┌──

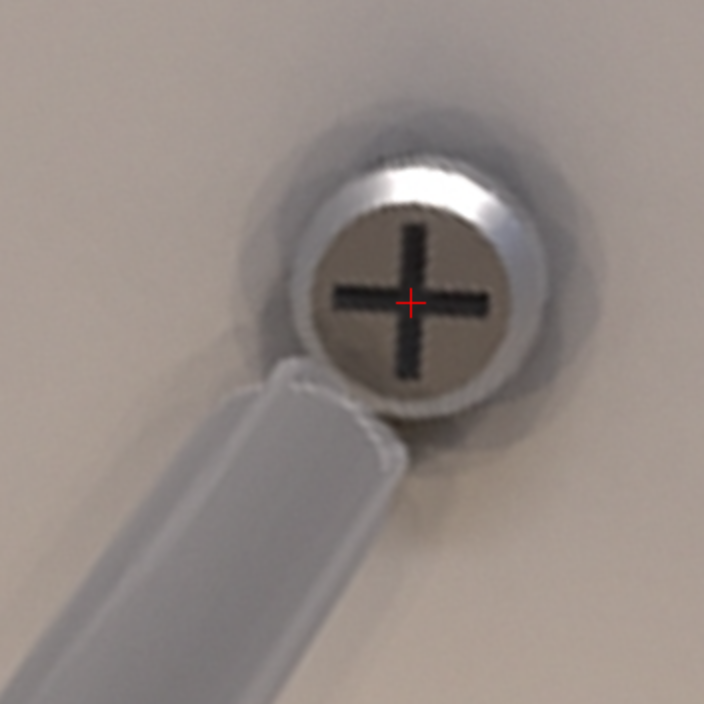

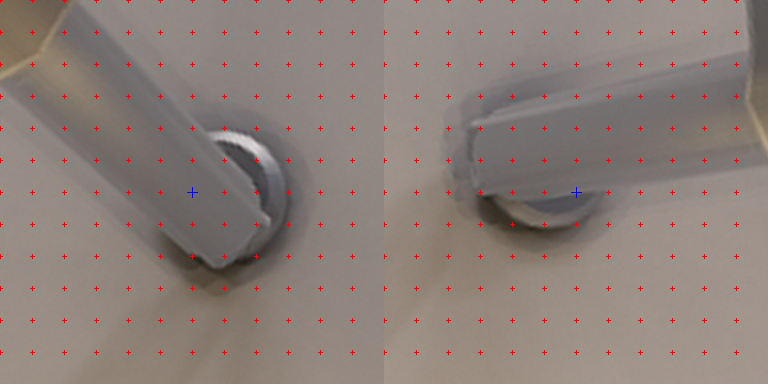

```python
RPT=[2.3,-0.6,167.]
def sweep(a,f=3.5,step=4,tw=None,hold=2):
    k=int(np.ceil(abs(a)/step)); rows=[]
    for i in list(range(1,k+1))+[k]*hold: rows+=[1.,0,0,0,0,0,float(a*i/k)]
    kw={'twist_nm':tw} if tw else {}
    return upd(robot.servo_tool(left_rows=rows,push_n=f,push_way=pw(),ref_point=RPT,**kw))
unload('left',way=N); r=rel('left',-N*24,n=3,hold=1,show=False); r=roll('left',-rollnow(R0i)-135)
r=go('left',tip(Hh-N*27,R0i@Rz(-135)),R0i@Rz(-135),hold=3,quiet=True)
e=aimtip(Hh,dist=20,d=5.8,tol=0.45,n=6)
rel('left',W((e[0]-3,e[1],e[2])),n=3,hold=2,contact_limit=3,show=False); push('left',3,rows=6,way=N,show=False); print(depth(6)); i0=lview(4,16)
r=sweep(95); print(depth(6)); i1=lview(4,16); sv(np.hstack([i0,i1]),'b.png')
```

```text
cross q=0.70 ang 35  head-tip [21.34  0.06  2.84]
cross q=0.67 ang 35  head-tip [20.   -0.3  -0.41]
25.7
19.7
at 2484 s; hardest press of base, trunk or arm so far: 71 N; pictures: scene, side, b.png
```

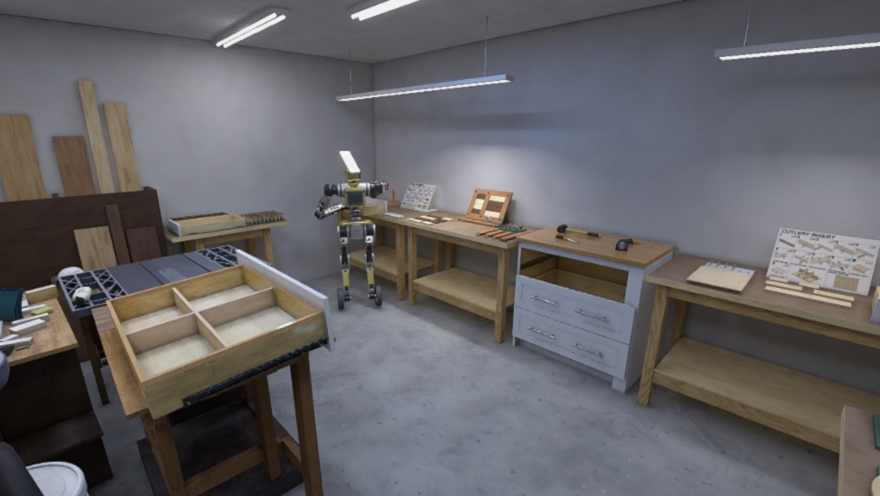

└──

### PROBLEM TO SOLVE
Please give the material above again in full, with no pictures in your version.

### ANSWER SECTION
```python
RPT=[2.3,-0.6,167.]
def sweep(a,f=3.5,step=4,tw=None,hold=2):
    k=int(np.ceil(abs(a)/step)); rows=[]
    for i in list(range(1,k+1))+[k]*hold: rows+=[1.,0,0,0,0,0,float(a*i/k)]
    kw={'twist_nm':tw} if tw else {}
    return upd(robot.servo_tool(left_rows=rows,push_n=f,push_way=pw(),ref_point=RPT,**kw))
unload('left',way=N); r=rel('left',-N*24,n=3,hold=1,show=False); r=roll('left',-rollnow(R0i)-135)
r=go('left',tip(Hh-N*27,R0i@Rz(-135)),R0i@Rz(-135),hold=3,quiet=True)
e=aimtip(Hh,dist=20,d=5.8,tol=0.45,n=6)
rel('left',W((e[0]-3,e[1],e[2])),n=3,hold=2,contact_limit=3,show=False); push('left',3,rows=6,way=N,show=False); print(depth(6)); i0=lview(4,16)
r=sweep(95); print(depth(6)); i1=lview(4,16); sv(np.hstack([i0,i1]),'b.png')
```

```text
cross q=0.70 ang 35  head-tip [21.34  0.06  2.84]
cross q=0.67 ang 35  head-tip [20.   -0.3  -0.41]
25.7
19.7
at 2484 s; hardest press of base, trunk or arm so far: 71 N; pictures: scene, side, b.png
```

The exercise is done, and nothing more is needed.